Banfield refers to microbe communities like these as the "dark matter" of biology, an analogy to the missing mass in the universe that has stumped astronomers for decades. The bacterial tree of life can be divided into about 60 phylum-level branches, but essentially nothing is known about half of them, she said.
"This new study provides new knowledge about the ecology as well as the evolution of a significant chunk of what could be considered the dark matter of the microbial world," she said.
Before now, Banfield had performed metagenomic analyses of eight microbes coexisting in highly acidic underground streams in a former California mine and current Superfund clean-up site. Such an analysis involves grinding up all organisms in a sample, sequencing all the genes and then matching each with a unique microbial species.
The new study involved the genomes of 10 times more organisms. All are anaerobic - they don't breathe oxygen like most organisms on Earth - and most, while not new to science, are totally unstudied because they cannot be cultured in the laboratory. Many are only a few hundred nanometers across, making them among the smallest known microbes.
Scientists at the Rifle site spread acetate - essentially dilute vinegar - in the subsurface to feed the underground bacteria that convert soluble metals to insoluble metals. They had assumed that they were culturing a colony comprised mostly of Geobacter bemidjiensis, a well-known metal-reducing bacterium.

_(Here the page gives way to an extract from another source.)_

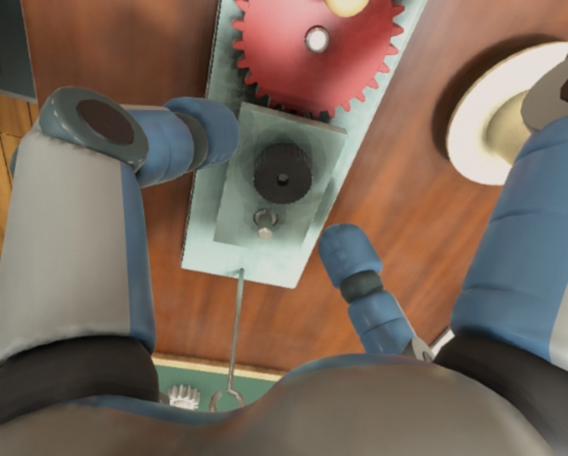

Instead, Wrighton said, analysis of three samples obtained within 10 days of acetate application showed a healthy population of Geobacter, but a throng of other bacteria presumably feeding on dead Geobacter and other carbon in the soil from previous additions of acetate. These organisms use or ferment complex carbon, such as dead plants and dead microbes, and produce hydrogen, small organic carbon compounds and carbon dioxide.

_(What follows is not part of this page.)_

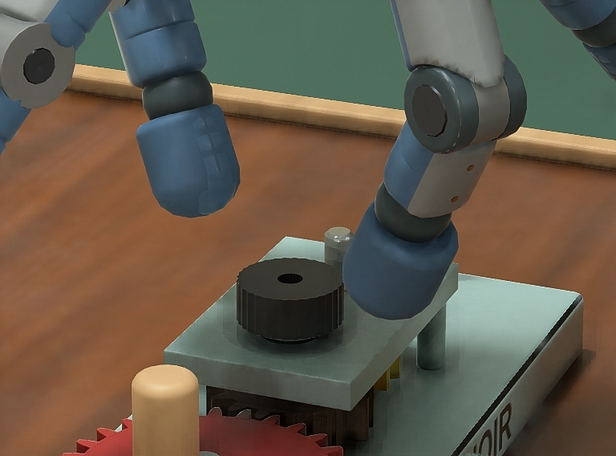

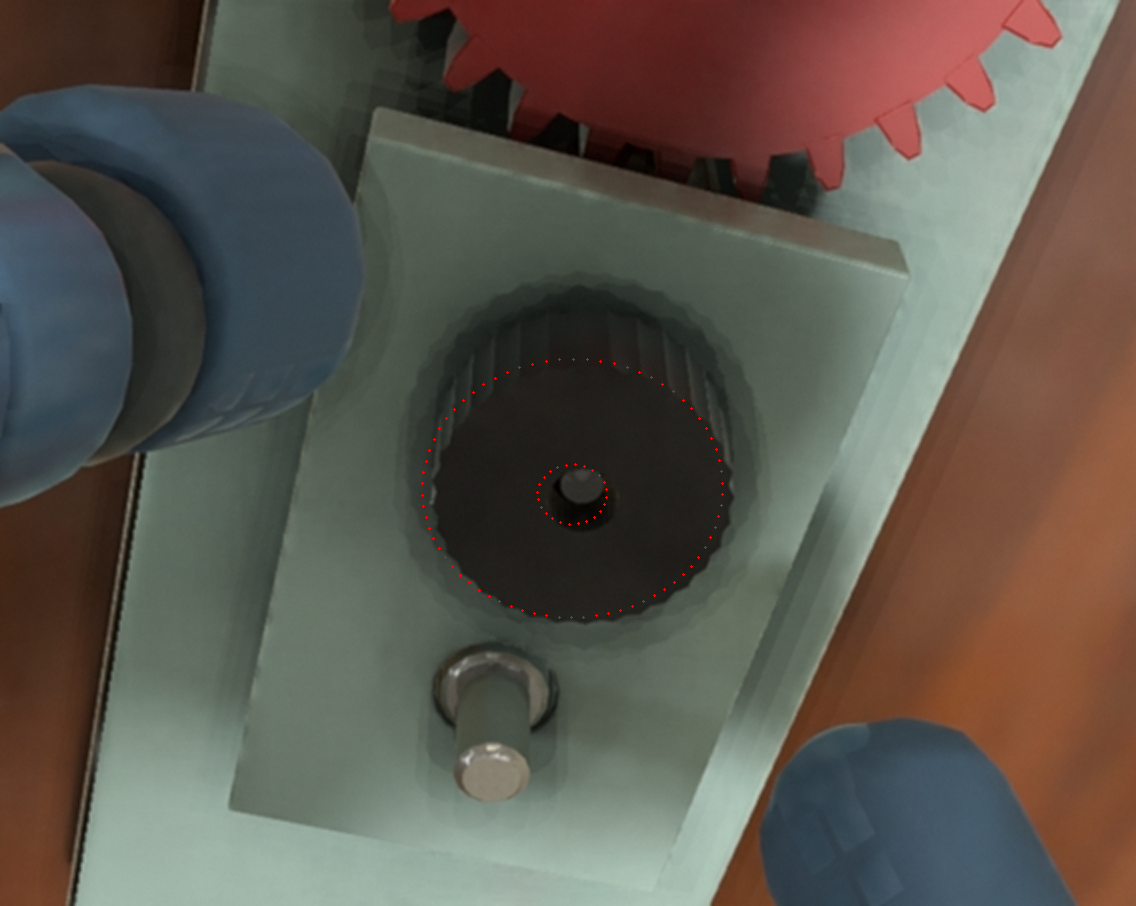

"The fermenters producing hydrogen after multiple additions of acetate may be more important to the underlying microbial community than we once thought," Long said.

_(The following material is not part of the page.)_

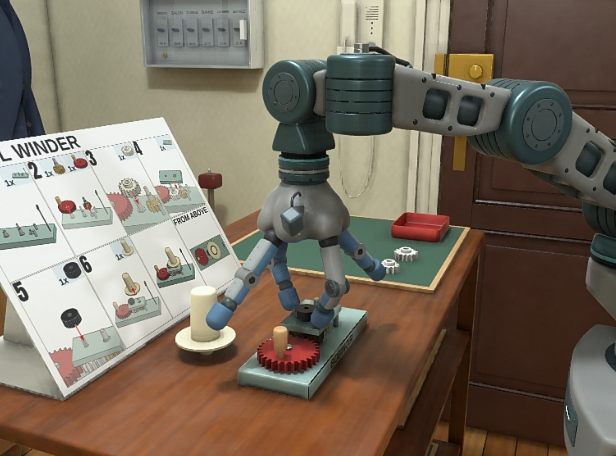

"What we found was like a microbial zoo," Wrighton said. "We thought that the respiring organisms - those breathing metals and making carbon dioxide - were our heavy lifters, but we found that fermentative organisms probably underpin their metabolism. These organisms produce as a bi-product acetate, lactate and ethanol as well as hydrogen and those are all components that these respiring organisms can use."
Wrighton, Banfield and their team are continuing metagenomic analyses of samples from the Rifle site, including some obtained before nutrients are added to determine what the natural population looks like. This will provide a comprehensive view of the metabolic potential of the subsurface that ultimately can be harnessed for bioremediation, Banfield said.
"Our research has lifted a veil on a large portion of bacterial life and enabled us to probe in great depth and detail these unknown and uncultured bacteria," said Wrighton, who hopes to use this information to raise the microbes in the laboratory. "We now have information, which is encoded in their genomic DNA, pertaining to what they look like, how they make their living in the environment, and the interactions they have with other organisms."
The work was funded by the U.S. Department of Energy's Biological and Environmental Research program. Coauthors of the paper include Brian C. Thomas, Itai Sharon and Christopher S. Miller of UC Berkeley; Long, Cindy J. Castelle and Kenneth H. Williams of LBNL; Nathan C. VerBerkmoes and Robert L. Hettich of ORNL; and Michael J. Wilkins and Mary S. Lipton of PNNL.